New from Jeff York on The Establishing Shot: “GHOST STORIES” IS AN AMBITIOUS ANTHOLOGY OF GHOSTS AND THAT WHICH HAUNTS US

Are ghosts real? 
That question seems to be the central premise of the new movie GHOST STORIES as it starts. Written and directed by Jeremy Dyson and Andy Nyman, and available in the US on VOD, it tees up its premise with a character named Professor Phillip Goodman (Nyman, yet again) who does not believe in goblins and such. He’s made a career out of debunking the supernatural, and as the story begins, he discredits a psychic who is right in the middle of a theatrical show. Goodman tells us, in the opening narration, that the mind merely plays tricks on itself and that there is no logical proof to support a netherworld. 
Pay close attention to those early words, however, along with the first images that appear onscreen during the credits too. They hold many of the actual answers to the query about ghosts the film raises. In fact, it’s best to keep your eyes peeled quite close during the entire run of this 98-minute frightener. There are various clues to what’s going on in every scene. “What haunts man?” Indeed, it may not be just ghosts or things that go bump in the night. It could be a yellow dress, a hooded jacket, or even a dripping faucet. 
After boasting of debunking that theatrical charlatan, the British Goodman receives a summons to a dilapidated old trailer park outside London to meet with his hero, the long-lost ghostbuster Charles Cameron. Goodman is disappointed that Cameron is living in such an impoverished place, and the old coot’s hostile attitude almost sends him packing. But then Cameron informs him that ghosts do exist, usurping his life’s work and that he’s got three cases that will prove it to Goodman. He tosses the files to the startled Goodman and challenges him to prove that he’s wrong.  

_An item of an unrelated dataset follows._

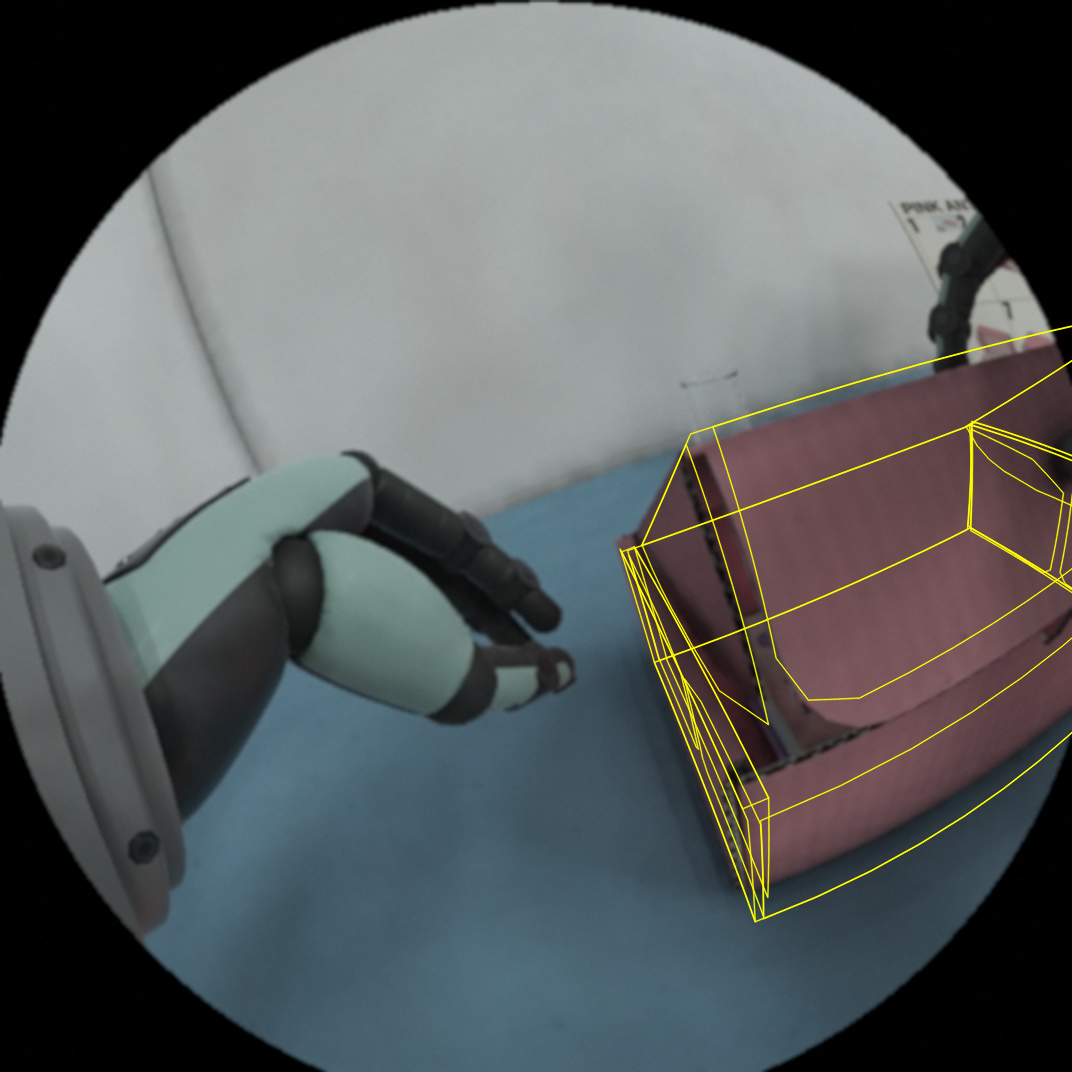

Goodman cannot believe that his idol now is a true believer, so he sets out to investigate the cases as the film’s structure takes on an anthological structure. The first case concerns Tony Matthews (Paul Whitehouse), a night watchman who testifies that he’s seen all ghosts of supernatural chicanery at the derelict former asylum where he works. As he tells the professor his story in an empty bar, flashbacks show Matthews’ run-ins with an exceedingly mischievous specter, possibly that of a young girl, run amuck at the old asylum. If you’ve ever seen any of the Blumhouse horror films of recent, you know that there are plenty of jump-scares to be had in such a dark place with too many corridors and doorways.
Next, Goodman calls upon Simon Rifkind (Alex Lawther), a high-strung teen who claims to have run over a demonic goat creature while driving his father’s car through the woods without a license. Again, flashbacks show us what Rifkind tells, and indeed, it appears he ran over something. When the beast finally plants itself in the back seat of Simon’s car, we too want to bail, but it’s mostly due to Dyson and Nyman doing such an expert job and creating an atmosphere in the foggy night air of the menacing forest.
The last of the three concerns a wealthy businessman Mike Priddle (Martin Freeman, playing so smug, he’d give Sherlock a run for his money here). The one-percenter is hastily preparing for a hunt out on the moor, and Goodman struggles to keep up with the intense go-getter as he locks and loads his hunting rifle. In between snide comments about having children, Priddle tells of his horrific run run-ins with a ghost at his posh home on the cliffs. If you don’t think that flying diapers or stacked toys can be terrifying, wait till you see the scene where Priddle wades into the nursery awaiting the return of his wife and newborn from the hospital. The hairs on your arm will be standing on end just like those building blocks.
  
These three set-pieces are all exquisitely shot by Ole Bratt Birkeland, edited precisely by Billy Sneddon, and scored with elegiac strings and brass by Haim Frank Ilfman. And they are undoubtedly eerie and disturbing. Arguably, the three men at the center of them all seem to be haunted by something long before the ghosts show up. Matthews is an embittered drunk, Rifkind is a jumble of tics, and Priddle bullies to protect his insecurities. Goodman doesn’t find any proof to disprove their stories, and throughout his encounters with the three witnesses, he has trouble even standing up for his beliefs. So, what’s honestly going on here?
The film would be a success if the storytelling stopped here. It’s eerie throughout, impeccably produced, and acted with great aplomb, especially by Freeman. But what happens after the three stories spool out is what will genuinely rattle your cage and have you talking about all you’ve seen for days. Again, it returns to the themes of haunting, yet the ghosts may not all be the metaphysical kind. 
GHOST STORIES may not be the instant classic that A QUIET PLACE is, and the little pieces of story and structure it leaves dangling would likely give Robert McKee a heart attack. But damn, if this film isn’t terrific at conjuring up honest scares and at giving each of us a lot to think about as we watch the end credits roll. The film ultimately argues that the real world is scary enough already without having to create monsters. Go and see for yourself, and watch out for that yellow dress.